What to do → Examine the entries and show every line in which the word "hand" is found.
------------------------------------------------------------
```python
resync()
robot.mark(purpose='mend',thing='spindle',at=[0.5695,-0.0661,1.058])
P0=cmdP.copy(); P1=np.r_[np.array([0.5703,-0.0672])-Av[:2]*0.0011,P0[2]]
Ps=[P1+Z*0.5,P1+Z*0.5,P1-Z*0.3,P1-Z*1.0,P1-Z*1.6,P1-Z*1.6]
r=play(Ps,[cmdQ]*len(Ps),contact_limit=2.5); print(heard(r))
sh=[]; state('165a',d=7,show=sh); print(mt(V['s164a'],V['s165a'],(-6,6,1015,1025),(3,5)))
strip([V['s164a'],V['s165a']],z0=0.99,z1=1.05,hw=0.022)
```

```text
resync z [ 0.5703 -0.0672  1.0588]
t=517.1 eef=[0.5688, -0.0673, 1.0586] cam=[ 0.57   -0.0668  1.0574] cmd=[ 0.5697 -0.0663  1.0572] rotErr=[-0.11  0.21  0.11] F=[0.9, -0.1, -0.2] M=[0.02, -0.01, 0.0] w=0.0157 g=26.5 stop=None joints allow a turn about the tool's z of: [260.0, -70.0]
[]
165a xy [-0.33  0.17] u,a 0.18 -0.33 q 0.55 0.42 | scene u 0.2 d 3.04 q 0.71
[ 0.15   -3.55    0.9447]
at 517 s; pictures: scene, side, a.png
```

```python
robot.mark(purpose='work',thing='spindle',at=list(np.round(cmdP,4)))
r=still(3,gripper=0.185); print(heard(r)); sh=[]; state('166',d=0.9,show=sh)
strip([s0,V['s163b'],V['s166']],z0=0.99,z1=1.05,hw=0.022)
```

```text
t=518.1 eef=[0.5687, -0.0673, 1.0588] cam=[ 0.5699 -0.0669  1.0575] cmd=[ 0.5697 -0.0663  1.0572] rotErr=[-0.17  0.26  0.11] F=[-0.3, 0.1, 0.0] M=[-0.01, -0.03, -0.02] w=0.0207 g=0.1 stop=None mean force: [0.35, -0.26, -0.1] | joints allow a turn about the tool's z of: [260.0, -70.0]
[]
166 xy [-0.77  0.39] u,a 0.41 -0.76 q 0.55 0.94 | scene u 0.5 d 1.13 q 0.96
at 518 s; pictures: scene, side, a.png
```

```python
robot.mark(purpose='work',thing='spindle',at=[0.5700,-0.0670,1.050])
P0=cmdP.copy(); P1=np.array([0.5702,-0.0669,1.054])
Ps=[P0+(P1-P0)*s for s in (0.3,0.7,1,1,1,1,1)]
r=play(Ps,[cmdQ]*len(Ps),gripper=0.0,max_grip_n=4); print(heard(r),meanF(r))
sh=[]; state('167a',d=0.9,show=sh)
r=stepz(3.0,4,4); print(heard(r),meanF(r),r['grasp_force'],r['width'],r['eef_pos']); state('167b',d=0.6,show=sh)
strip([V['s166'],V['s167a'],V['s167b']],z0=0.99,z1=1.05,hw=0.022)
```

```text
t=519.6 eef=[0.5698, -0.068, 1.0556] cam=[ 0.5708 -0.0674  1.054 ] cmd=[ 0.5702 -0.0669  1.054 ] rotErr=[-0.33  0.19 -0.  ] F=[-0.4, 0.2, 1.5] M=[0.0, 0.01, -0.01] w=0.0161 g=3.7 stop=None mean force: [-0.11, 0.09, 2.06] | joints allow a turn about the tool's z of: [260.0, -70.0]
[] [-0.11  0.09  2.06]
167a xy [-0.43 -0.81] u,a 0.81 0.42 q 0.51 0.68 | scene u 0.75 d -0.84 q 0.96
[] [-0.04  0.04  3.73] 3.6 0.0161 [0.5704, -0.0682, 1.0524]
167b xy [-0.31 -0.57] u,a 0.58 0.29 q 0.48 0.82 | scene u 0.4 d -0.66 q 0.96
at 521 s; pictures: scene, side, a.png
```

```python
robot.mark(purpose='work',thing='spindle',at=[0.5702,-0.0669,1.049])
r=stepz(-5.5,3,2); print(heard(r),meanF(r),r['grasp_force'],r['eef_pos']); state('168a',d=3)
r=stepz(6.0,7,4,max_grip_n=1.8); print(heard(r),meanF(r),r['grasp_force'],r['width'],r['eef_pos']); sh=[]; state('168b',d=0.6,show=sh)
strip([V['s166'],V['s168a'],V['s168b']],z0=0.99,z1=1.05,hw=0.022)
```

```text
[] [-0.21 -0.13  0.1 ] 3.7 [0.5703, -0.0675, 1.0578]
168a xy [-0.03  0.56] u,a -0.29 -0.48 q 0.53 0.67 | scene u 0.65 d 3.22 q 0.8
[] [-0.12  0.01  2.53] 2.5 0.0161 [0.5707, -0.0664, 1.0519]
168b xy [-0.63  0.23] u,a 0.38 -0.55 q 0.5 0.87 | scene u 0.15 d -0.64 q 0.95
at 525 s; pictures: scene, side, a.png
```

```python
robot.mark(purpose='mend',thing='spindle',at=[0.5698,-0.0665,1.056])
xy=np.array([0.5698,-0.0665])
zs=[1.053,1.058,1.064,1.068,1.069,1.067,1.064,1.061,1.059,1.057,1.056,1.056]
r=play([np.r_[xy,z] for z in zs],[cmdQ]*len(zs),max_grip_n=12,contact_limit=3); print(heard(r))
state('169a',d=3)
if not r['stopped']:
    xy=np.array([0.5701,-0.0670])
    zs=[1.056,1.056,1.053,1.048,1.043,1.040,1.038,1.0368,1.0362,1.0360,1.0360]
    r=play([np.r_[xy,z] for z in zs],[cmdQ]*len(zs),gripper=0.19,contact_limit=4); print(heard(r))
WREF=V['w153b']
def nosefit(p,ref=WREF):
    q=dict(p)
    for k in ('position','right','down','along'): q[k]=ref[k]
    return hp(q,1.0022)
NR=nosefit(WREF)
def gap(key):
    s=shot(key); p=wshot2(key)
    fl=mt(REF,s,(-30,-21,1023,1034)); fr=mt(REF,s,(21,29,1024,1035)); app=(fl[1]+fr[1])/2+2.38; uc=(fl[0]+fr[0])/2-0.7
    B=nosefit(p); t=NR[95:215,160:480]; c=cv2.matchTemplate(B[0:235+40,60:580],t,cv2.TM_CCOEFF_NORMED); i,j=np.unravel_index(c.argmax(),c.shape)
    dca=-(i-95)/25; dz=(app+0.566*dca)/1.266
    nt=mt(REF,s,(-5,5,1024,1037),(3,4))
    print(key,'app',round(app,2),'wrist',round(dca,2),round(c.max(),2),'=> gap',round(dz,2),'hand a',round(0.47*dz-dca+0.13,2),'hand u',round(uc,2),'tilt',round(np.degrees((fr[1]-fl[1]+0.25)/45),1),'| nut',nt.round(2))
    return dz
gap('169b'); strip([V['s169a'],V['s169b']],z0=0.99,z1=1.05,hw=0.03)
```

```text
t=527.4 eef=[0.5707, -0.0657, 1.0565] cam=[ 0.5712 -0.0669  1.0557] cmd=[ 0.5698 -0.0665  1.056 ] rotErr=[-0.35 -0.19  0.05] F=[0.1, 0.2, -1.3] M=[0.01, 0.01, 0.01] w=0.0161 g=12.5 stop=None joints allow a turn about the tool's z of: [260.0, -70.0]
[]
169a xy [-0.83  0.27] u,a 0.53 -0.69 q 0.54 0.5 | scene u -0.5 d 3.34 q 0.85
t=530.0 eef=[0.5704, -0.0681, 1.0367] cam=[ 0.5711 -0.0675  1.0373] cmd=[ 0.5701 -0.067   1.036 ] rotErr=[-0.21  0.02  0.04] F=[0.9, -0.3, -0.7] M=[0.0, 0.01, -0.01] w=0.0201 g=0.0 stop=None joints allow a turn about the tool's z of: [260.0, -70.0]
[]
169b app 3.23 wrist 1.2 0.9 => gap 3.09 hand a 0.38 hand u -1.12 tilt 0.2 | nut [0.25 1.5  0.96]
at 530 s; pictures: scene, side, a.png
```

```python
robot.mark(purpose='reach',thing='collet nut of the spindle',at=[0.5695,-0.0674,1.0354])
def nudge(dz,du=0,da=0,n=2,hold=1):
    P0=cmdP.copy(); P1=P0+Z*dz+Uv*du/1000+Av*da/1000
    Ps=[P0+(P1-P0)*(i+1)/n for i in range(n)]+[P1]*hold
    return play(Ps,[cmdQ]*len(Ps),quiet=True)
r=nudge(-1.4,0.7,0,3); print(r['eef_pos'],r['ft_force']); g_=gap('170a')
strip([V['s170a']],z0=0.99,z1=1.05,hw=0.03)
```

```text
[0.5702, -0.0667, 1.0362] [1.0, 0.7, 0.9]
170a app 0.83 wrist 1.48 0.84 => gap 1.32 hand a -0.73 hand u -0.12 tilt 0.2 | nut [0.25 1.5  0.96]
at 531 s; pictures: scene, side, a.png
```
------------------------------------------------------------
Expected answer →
    print(key,'app',round(app,2),'wrist',round(dca,2),round(c.max(),2),'=> gap',round(dz,2),'hand a',round(0.47*dz-dca+0.13,2),'hand u',round(uc,2),'tilt',round(np.degrees((fr[1]-fl[1]+0.25)/45),1),'| nut',nt.round(2))
169b app 3.23 wrist 1.2 0.9 => gap 3.09 hand a 0.38 hand u -1.12 tilt 0.2 | nut [0.25 1.5  0.96]
170a app 0.83 wrist 1.48 0.84 => gap 1.32 hand a -0.73 hand u -0.12 tilt 0.2 | nut [0.25 1.5  0.96]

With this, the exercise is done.